To return to the initial question, the material conditions I need to sustain my practice are the ones that allow my inner-space to exist. This is most of all a specific quality of time, a time in which I can drift, follow my imagination, having a scattered attention and where I can free myself from a certain mode of efficiency, still with specific objectives but not goal-oriented. It is a time that is not chaotic but which allows space for uncertainty and doubt.

 

To feel comfortable is another important condition for this inner-space: a way to resume a need to feel protected, to be cared for, loved, as well as  to perceive a certain awareness in they way I act, react and breath. A big part of my practice in these last two years has been an exploration and a process of understanding myself. One of my great realisations has been that, in order to learn about myself and to learn in general, I need to feel comfortable. Discomfort in learning is not a sustainable condition for keeping interest, passion and commitment in the practice.

 

Do you have children, parents or other family members who need your care? How does this caring 
work in your practice? 


My practice underwent a considerable transformation as I became a father only one year before I began the NPP program  I have always been very close to my family, which is an important part of my life and for whom I care. But to become the caretaker of a child implies a broad process of reflection since more responsibility is at stake.

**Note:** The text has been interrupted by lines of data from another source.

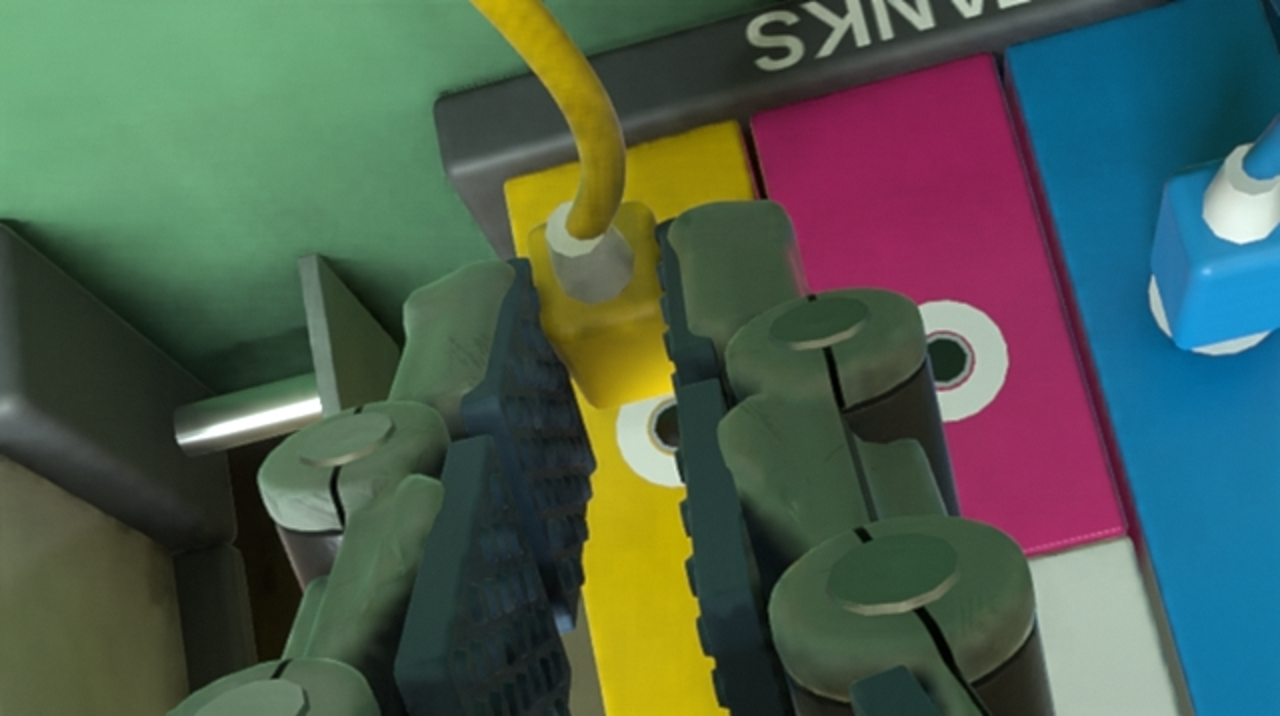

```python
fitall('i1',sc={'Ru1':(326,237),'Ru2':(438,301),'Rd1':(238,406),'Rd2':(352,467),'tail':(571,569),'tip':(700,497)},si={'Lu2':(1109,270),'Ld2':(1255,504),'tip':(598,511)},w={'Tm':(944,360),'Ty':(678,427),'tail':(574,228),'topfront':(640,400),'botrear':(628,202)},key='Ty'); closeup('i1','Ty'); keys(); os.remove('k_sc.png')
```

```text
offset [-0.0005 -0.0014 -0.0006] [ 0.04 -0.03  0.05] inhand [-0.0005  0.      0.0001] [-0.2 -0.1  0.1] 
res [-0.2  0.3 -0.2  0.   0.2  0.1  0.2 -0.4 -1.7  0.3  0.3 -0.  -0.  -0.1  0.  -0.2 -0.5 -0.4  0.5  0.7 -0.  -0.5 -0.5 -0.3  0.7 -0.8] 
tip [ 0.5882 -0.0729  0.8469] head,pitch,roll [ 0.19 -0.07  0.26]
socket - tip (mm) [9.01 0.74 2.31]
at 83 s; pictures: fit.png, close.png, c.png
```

There has been an entanglement in this process between the “normal” existential questions I faced as a father and the questions that relate to the role my practice occupies in my existence.  At the beginning of my journey in the NPP program, I was in the middle of this process where the questions that relate to my personal life and the questions that relate to my art practice overlapped almost completely. Reflecting upon it now, the biggest challenge has been, and still is, to be able to create the conditions for observing the process in which I am: to begin to truly listen to myself in order to create my inner-space. It has been a process of listening more than observing since to listen for me has a softer quality, the tenderness necessary for a sensitive process of taking care of myself.

 

To care for myself in my eyes is, both a process of self-discovery as well as a precondition for the act of caring. To care about myself is a way to take distance from my needs in order to know what my needs are: to find the Other in me. The Othering process that appears within the inner-space is an ethical commitment. The acknowledgment of the existence of the Other that is inside and all around myself.

For this process I mostly need to thank my son, Elio. Through my relation with him I learned the importance of recognising Otherness inside myself: to encounter and listen to this Otherness. The ethical questions that arise from the idea of caring are probably the structure upon which performing arts should develop from now on.